Gross sulphur mineralisation–immobilisation turnover in soil amended with plant residues

Abstract

The rates of sulphur (S) released to and removed from the soil inorganic pool were estimated using the isotopic dilution technique. In an initial study fresh soil was mixed with combinations of two inorganic S levels (0 and 10 μg S g −1 soil) and three plant residues (wheat straw, perennial ryegrass and oilseed rape) and followed over 32 days of incubation.

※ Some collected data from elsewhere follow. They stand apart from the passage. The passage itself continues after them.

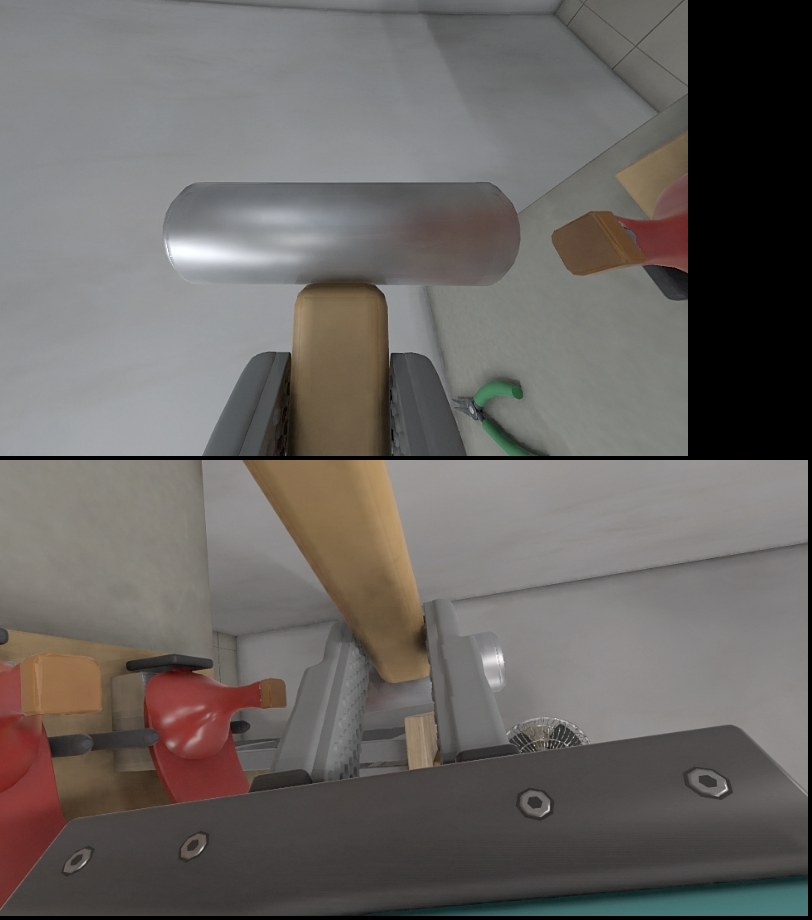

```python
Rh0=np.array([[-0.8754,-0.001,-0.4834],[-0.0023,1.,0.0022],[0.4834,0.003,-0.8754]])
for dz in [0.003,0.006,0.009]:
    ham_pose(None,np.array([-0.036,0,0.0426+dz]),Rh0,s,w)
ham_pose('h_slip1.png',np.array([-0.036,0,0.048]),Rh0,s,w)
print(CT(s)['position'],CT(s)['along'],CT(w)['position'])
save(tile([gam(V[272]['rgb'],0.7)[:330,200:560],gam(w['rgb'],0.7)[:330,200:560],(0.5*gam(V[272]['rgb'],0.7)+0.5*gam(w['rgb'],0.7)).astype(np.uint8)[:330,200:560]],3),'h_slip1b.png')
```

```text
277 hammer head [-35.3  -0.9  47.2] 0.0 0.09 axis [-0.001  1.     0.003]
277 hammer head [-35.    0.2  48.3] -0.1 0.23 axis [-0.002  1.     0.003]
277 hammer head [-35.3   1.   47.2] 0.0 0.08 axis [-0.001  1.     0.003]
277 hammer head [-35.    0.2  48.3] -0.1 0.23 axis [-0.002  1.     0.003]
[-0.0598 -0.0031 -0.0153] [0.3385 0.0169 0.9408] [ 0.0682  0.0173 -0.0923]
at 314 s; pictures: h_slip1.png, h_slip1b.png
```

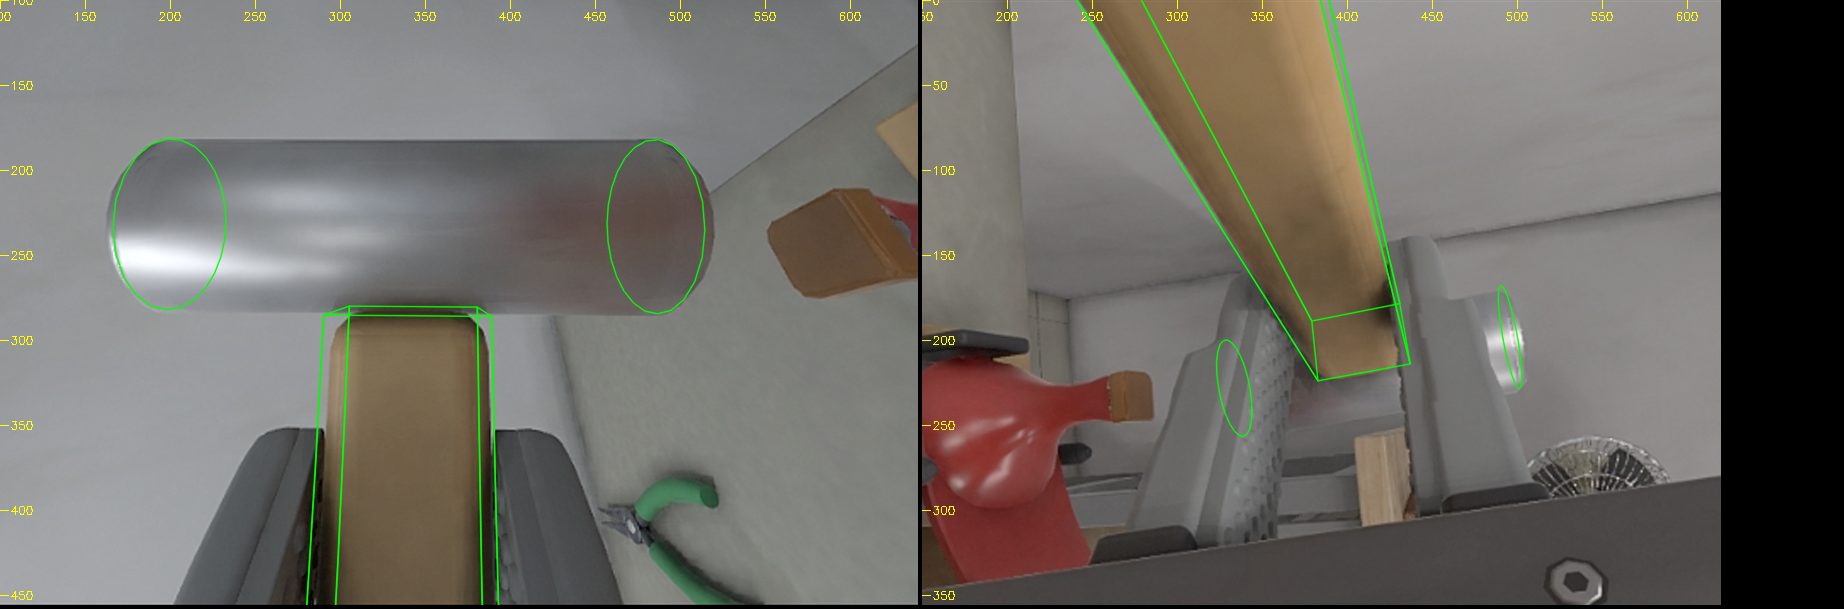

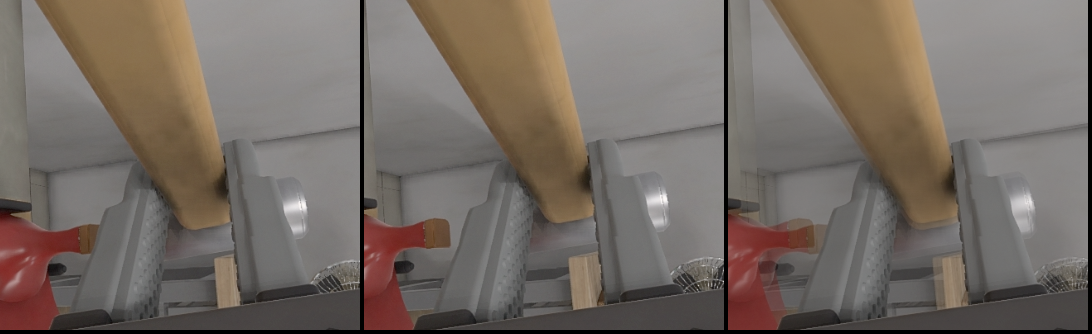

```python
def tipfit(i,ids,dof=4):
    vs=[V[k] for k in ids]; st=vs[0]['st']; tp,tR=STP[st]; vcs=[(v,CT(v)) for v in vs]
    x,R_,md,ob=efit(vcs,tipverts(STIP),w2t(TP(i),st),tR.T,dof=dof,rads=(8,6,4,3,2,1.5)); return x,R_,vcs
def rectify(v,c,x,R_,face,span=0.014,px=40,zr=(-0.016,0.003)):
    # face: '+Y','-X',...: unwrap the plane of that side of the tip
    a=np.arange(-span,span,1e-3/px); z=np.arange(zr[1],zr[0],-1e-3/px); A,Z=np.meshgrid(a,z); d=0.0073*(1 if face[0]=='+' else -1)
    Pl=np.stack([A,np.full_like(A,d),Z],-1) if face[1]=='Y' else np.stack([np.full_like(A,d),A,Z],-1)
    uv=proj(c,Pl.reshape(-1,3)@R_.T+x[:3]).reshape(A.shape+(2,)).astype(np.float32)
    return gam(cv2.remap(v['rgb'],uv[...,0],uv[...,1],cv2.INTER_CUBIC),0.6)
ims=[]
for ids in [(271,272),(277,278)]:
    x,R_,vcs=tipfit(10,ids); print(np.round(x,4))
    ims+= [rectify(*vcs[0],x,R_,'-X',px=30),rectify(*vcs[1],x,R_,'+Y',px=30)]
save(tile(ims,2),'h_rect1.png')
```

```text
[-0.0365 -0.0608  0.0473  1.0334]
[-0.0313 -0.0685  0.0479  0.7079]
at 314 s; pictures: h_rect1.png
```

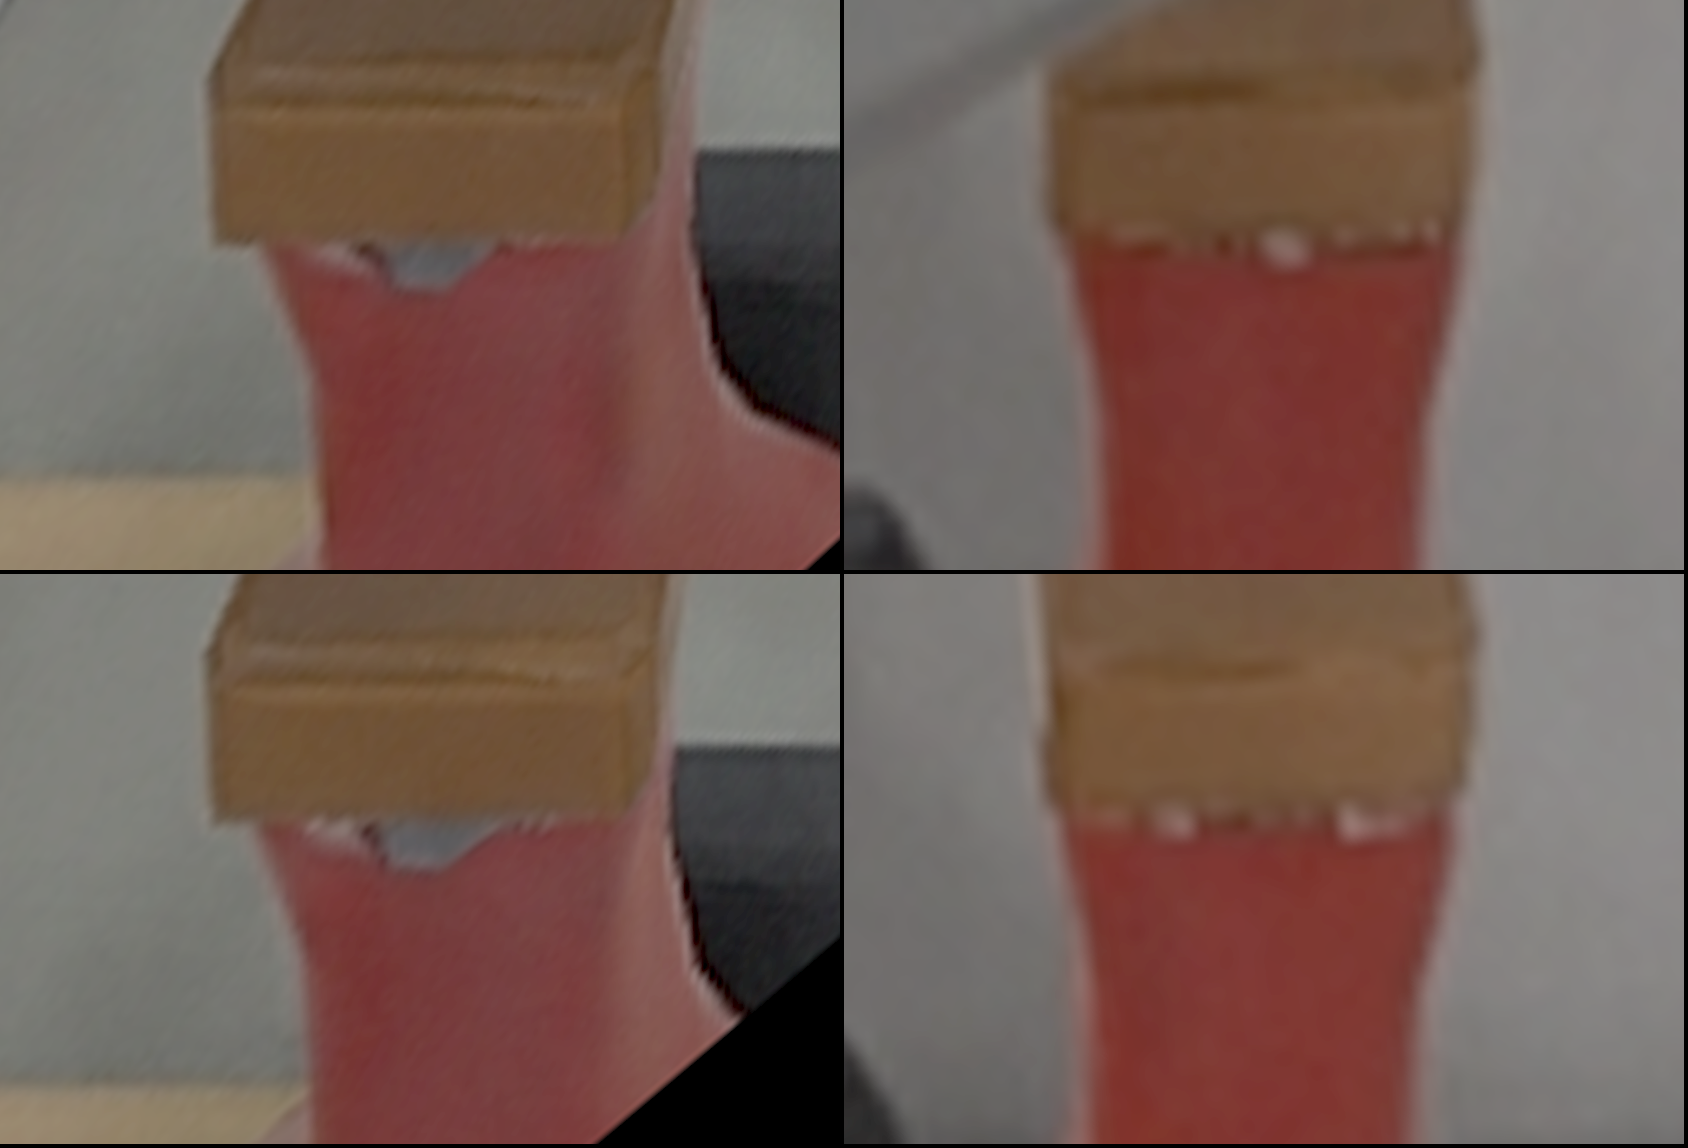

As 35S recovery was inadequate prior to day 2 and re-mineralisation of immobilised 35S occurred after day 8 thereby invalidating the method, estimates of gross S transformation rates should be based on data sampled between days 2 and 8. In the main experiment 16 plant residues with ranges in S contents of 0.08–0.81%, C/S ratios of 50–604 and lignin content of 0.9–10.8 were mixed with soil and carrier-free 35S label. Net turnover rates varied from 58% of S in Persian clover being immobilised to 76% of S in winter cress being mineralised within 5 days of incubation. Gross S mineralisation varied from 0.9–14.9 μg S g −1 soil d −1, whereas gross immobilisation only varied from 0.5 to 3.1 μg S g −1 d −1. Gross S immobilisation was strongly correlated to the C/S ratio of the plant material ( P<0.001), whereas gross S mineralisation showed a weaker, but still significant, correlation with lignin content ( P<0.05). The results indicate that immobilisation may predominantly have been a biological process in response to carbon addition while early mineralisation may have been dominated by the biochemical hydrolysis of organic sulphates in the residues. If attention is paid to the various constraints and limitations, isotopic pool dilution using 35S offers a tool that may prove valuable in understanding and modelling soil S turnover.